Más allá de esto, sin embargo, la decisión de orientar a los consumidores hacia productos más sanos y de proponerse un calendario para ir aumentando las exigencias nutricionales de éstos es bienvenida en un país donde los índices de obesidad comienzan a escalar desde la sala cuna. Esto no quita que el Ministerio pudiera implementar nuevas medidas que reforzarán las actuales, garantizando realmente que quienes están más expuestos a la mal llamada “comida” chatarra (que de “comida” poco tiene) se vieran libres de ella. Me refiero a las medidas que quedan por tomar respecto a educación en alimentación infantil.
Cuál no habrá sido mi shock durante un matrimonio al que asistí recientemente y en el que había instalada una mesa especial para los niños. “Genial idea”, pensé yo, ingenua: “Vamos a llegar a la fiesta tipo 8,30, y éstos podrán comer su comida mientras los grandes pasamos al cóctel”. Pues nada parecido. La mesa para niños era una selección de etiquetas negras de la peor calaña, desde sapitos y marshmallows hasta papas fritas envasadas y, cómo no, Coca-Cola. Mientras los grandes comíamos nutricionales ceviches y quiches de alcachofa, nuestros retoños se solazaban en cachureos altos en azúcares, grasas saturadas, calorías y sodio… aperitivos que fueron coronados por un plato de fondo a la altura: ¡salchipapas!

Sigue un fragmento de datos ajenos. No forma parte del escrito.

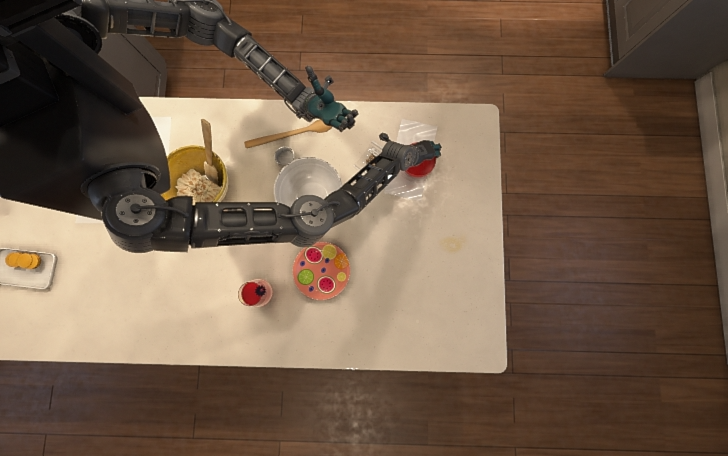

Esto es sólo un ejemplo de ese mal hábito enraizado en nuestra sociedad de ganarnos el favor de los niños abarrotándolos de azúcar a la vena y calorías de mala calidad. Multar a los banqueteros que en eventos privados les dan veneno a nuestros hijos sea tal vez demasiado difícil de convertir en ley, pero hay otras medidas que podrían fortalecer los buenos efectos que ya está teniendo la nueva ley de etiquetado. Sugiero dos. Primero, tomando en cuenta que los colores y los monitos son el gancho de atracción de la mayoría de golosinas pobres nutricionalmente y ricas en etiquetas negras, podría obligarse a todos los alimentos con alguna etiqueta a cambiar su gama de envasado desde los colores llamativos a los sobrios grises, beige y pastel. La presencia de una etiqueta negra en un envase brillante no es disuasivo suficiente para un pre-escolar, como sí lo sería envolver la chatarra en cambuchos cafés en lugar de plásticos fosforescentes. Segundo, el ministerio debería tomar la altura promedio de niños de 14 años (que es la edad fijada por el ministerio bajo la cual se prohíbe publicidad de cachureos poco saludables) y ordenar a los almacenes y supermercados (¡y farmacias!) que no coloquen bajo esa altura nada que tenga etiqueta negra. Hoy son precisamente las pócimas más tóxicas las que se encuentran al alcance de los niños. En el futuro, al revés, así como los medicamentos con receta se encuentran detrás del mesón, los brebajes y “comidas” etiquetados podrían ir en las estanterías superiores, evitando así pataletas innecesarias de los pequeños consumidores y dejando en los adultos la capacidad de decisión.